In this avant-garde classic, protagonist Louise deals with a change in her lifestyle in which she must learn to negotiate domestic life and motherhood.
EN
“Contemporary film theory sees a convergence of cinema, psychoanalysis, and history. This intersection takes place upon the scene of representation. Viewed as modes of discursive structure, all three may be thought of as fictional spaces/places, calling into question what had formerly been perceived unproblematically as cinematic veracity, psychoanalytic truth, and historical origin. We see the two films by Laura Mulvey and Peter Wollen, Penthesilea (1974) and Riddles of the Sphinx (1977), as attempts to address the issues at this conjuncture.”
[…]
Jacquelyn Suter and Sandy Flitterman: We would like to begin with an issue that is recurring frequently now in cinematic discussion – the place of memory and repressed history. A certain area of theoretical work is attempting to situate both feminist and/or class politics within a constitution of history seen as a discourse and the function of memory as a psychoanalytic analogue in that discourse. Since both Penthesilea and Riddles of the Sphinx are informed a great deal by myth as past history and its relation to the present historical moment, it seems that you are trying to recapture for women an aspect of their history that has been lost or repressed. How do you see the relation of memory and history as discourse in your films?

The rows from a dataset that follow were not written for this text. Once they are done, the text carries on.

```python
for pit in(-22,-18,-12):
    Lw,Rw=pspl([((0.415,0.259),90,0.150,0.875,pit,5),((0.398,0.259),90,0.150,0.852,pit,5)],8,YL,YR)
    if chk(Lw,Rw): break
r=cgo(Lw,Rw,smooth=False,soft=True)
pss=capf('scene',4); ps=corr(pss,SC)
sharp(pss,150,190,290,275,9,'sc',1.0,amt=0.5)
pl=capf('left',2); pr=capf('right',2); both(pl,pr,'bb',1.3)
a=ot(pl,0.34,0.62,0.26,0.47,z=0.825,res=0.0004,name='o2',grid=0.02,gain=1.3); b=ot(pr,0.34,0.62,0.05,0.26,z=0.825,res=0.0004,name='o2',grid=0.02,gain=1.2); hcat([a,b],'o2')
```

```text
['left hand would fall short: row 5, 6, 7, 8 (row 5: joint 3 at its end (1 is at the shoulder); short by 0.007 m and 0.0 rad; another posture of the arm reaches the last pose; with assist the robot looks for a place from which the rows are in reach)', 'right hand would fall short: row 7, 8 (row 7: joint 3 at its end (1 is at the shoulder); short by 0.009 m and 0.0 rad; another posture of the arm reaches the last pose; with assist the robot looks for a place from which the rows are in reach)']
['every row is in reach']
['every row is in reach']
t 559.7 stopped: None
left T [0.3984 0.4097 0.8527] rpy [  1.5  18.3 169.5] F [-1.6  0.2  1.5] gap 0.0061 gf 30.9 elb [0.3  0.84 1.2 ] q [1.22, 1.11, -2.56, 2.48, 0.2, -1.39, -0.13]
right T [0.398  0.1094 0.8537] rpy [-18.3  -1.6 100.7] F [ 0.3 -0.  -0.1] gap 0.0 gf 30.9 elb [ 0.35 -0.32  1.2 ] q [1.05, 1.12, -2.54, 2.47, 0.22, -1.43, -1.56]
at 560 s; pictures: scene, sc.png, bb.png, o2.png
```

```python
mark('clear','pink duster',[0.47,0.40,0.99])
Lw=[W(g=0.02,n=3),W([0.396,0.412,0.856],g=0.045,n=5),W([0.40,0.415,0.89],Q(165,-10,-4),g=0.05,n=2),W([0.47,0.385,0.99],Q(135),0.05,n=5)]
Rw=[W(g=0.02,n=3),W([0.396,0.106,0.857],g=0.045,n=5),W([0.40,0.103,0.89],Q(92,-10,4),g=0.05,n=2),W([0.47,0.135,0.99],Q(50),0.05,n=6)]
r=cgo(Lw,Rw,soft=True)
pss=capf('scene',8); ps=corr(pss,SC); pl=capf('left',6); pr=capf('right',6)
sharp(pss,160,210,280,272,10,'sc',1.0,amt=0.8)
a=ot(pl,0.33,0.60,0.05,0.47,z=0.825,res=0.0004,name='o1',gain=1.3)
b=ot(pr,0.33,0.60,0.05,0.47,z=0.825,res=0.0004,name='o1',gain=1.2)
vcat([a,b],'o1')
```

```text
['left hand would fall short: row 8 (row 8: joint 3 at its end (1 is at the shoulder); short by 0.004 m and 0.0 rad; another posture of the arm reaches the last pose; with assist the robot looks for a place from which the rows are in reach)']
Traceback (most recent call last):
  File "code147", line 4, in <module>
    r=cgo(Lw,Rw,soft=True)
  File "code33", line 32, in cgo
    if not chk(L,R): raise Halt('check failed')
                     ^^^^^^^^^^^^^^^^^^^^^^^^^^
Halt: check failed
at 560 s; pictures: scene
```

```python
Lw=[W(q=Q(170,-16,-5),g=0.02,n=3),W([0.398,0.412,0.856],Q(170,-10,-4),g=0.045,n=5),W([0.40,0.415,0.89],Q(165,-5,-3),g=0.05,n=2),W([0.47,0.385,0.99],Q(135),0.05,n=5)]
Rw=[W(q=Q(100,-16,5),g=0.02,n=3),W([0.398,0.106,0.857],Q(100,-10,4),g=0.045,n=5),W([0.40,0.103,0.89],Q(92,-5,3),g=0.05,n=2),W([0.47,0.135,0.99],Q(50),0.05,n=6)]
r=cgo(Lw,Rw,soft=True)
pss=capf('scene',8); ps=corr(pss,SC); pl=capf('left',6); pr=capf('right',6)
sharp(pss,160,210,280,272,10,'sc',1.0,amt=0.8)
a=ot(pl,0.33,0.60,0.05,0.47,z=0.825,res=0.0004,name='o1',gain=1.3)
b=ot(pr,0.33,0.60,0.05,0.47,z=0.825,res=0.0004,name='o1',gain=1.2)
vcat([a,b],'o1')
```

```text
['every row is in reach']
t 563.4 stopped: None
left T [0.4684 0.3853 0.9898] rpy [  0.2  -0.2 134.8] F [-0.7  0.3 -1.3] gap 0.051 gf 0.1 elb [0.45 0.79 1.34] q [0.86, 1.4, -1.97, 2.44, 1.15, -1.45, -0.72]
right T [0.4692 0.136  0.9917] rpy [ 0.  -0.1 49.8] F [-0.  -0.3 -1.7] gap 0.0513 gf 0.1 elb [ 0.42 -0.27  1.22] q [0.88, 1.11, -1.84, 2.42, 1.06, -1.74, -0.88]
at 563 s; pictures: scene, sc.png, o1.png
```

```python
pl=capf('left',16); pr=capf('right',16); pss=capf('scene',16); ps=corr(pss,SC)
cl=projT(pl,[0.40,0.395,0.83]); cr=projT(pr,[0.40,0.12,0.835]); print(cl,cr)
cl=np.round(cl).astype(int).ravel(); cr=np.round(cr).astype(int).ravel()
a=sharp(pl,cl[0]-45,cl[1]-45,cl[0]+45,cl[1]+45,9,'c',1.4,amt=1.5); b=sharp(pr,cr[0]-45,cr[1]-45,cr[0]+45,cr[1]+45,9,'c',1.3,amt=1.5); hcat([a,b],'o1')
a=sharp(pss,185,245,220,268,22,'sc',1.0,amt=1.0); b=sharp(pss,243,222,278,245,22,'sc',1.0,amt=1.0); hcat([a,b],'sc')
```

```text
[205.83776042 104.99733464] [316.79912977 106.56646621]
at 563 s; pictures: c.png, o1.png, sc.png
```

Laura Mulvey: I think that Penthesilea and Riddles have different approaches to that question, especially so far as women’s discourse is concerned. But, leaving that on one side for a moment, let’s go back to the cultural climate early on in the women’s movement, and the way that questions about whether women had a history or not were considered then. We wanted to rediscover the past, to create a tradition of some kind, as a political project. But it wasn’t that straightforward. There were different levels corresponding, perhaps, to desire on the one hand and factual research on the other. There was the search for a mythic time/place, a before-the-beginning, a time when women weren’t oppressed. There’s that side to it. Then, whether women under patriarchal culture had a suppressed history and culture, which had been simply ignored and despised by official history and culture. It is here, for instance, that interest in letters, diaries, conversations and domestic creativity comes in – feminine sub-culture.
[…]
Perhaps what I’m really trying to get at is if you’re engaged in cultural struggle, out of oppression, where cultural marginality has been one hallmark of that oppression, and the language of high culture seems riddled with male domination, how can you – given all this – speak? How can you expect a new form of discourse to come to you at the exact point when it’s needed? Do you try to adapt the language of patriarchal culture? Do you try to draw on sub-cultural traditions that to exist even on a small scale? Or, of course, you can also look to other existing areas of counter-cultural opposition, which would lead to interest in other kinds of questioning and which is the basis for feminist aesthetic interest in and “alliance” with the avant-garde. Why not take bricks from an area of discourse which already challenges patriarchal culture?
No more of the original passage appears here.